コンテンツ評論 テレビ番組評

#あまちゃん 少年としての天野アキ

「南部ダイバー」にどん引きするアキ(あまちゃん第29話)

「南部ダイバー」にどん引きするアキ(あまちゃん第29話)

あまちゃんのヒロイン天野アキについて考えてみる。

普段のアキのビジュアルを見ると、とにかく女の子らしい雰囲気には乏しい。
私服の服装も、すべてズボンだし、それも身体の線を出さないブカブカのものばかりである。髪をショートカットにしているから、一見少女というよりは少年のように見える。

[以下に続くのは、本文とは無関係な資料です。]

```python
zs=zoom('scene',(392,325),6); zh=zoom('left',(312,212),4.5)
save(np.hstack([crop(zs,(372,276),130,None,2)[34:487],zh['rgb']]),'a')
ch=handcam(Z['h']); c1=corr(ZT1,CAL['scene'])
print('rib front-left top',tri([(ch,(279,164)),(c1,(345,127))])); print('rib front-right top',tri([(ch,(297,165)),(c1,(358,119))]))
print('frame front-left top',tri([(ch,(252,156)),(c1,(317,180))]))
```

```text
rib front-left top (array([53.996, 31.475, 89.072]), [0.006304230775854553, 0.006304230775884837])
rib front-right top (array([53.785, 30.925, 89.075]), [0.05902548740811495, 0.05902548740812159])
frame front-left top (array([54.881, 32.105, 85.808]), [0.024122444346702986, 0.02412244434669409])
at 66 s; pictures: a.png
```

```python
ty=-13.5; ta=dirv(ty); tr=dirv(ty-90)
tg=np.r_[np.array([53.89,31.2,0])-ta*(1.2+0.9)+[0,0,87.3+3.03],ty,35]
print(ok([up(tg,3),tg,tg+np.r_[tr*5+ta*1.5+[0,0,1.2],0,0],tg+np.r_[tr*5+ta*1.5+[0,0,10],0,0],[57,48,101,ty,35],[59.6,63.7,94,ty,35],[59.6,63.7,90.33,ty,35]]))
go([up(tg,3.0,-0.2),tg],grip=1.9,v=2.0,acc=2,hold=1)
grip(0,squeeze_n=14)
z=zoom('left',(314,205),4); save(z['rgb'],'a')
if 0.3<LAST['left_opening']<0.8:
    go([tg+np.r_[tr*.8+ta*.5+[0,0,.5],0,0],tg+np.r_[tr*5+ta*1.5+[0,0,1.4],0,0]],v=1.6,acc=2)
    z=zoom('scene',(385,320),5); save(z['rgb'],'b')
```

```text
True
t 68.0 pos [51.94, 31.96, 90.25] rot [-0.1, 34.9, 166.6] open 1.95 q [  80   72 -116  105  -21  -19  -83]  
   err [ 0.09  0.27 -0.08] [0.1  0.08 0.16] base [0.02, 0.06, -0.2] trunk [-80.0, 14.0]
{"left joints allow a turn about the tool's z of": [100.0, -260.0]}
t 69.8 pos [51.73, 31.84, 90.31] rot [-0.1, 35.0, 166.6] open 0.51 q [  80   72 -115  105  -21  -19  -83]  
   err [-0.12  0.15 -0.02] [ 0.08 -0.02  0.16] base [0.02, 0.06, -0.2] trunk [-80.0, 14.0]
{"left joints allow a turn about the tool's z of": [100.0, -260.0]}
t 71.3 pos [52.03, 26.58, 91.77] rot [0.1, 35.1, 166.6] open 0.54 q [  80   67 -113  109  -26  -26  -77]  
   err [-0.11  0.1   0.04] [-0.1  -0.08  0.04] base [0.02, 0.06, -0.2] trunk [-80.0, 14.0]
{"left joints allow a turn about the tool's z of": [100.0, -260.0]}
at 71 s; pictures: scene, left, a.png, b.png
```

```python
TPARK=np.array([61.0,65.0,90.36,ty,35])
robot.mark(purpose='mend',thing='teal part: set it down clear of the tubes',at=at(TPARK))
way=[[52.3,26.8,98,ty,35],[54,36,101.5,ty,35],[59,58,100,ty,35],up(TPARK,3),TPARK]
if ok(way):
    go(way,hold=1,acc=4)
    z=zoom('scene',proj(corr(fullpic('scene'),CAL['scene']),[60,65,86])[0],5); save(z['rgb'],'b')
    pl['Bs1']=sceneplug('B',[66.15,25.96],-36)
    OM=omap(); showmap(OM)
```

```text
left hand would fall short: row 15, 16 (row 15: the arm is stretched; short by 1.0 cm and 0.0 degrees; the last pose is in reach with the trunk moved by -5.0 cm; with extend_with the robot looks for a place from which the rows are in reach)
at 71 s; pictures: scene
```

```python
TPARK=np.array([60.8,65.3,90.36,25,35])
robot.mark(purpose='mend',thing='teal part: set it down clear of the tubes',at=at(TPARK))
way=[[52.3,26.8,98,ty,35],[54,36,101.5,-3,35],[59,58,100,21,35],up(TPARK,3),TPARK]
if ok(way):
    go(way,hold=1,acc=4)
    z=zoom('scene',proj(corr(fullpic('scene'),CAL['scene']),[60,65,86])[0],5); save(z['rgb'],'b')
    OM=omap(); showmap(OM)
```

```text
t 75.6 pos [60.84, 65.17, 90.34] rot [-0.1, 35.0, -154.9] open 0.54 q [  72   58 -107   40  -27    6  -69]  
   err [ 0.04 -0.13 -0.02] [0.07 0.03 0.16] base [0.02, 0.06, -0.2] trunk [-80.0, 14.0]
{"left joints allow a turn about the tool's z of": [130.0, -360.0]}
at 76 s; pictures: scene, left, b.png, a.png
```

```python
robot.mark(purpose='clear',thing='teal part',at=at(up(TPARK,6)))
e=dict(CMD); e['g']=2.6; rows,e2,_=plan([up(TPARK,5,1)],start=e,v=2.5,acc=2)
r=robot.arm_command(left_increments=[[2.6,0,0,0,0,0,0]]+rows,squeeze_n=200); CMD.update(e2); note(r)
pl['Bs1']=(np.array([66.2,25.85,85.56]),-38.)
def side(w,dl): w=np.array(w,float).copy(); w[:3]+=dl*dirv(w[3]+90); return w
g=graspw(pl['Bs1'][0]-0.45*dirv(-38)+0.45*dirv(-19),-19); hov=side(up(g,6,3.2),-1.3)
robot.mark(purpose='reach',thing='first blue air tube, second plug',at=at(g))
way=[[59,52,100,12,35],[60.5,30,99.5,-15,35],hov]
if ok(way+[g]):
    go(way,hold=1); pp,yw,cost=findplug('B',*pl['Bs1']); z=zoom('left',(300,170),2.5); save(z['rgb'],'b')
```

そして、話す言葉は袖ヶ浜の海女ことば。一人称は「おら…」である。

アキの祖母である夏ばっぱを見てもわかるように、海女は自然を相手にする漁師である。そして、漁家の主婦でもあるが、同時に夫を遠洋漁業に送り出し、実質的に家長である。そういう環境の中で、海女の言葉は男言葉に非常に近いのだ。

これが町の女性となると、訛っても絶対に「おら」とは言わない。一人称は「わだす」である。あまちゃんにはあまり登場しないが、観光協会職員の栗原しおりなどがそれに当たるだろう。

アキが訛りを獲得するにあたって、この「おら」という一人称が大きく影響を及ぼしていると思う。アキは半分少女、半分少年のような両性具有に近い心を持っている。

ふたりの家出はまるで駆け落ち(第67話)

ふたりの家出はまるで駆け落ち(第67話)

親友足立ユイとの関係をみても、アキは心の中の少年の部分でユイに恋をしているような描写が、親しくなるきっかけの部分にある。(第11話) 東京に向けて二人で家出を敢行するシーンは、男女の道行きのようにしか見えなかった。(第67話)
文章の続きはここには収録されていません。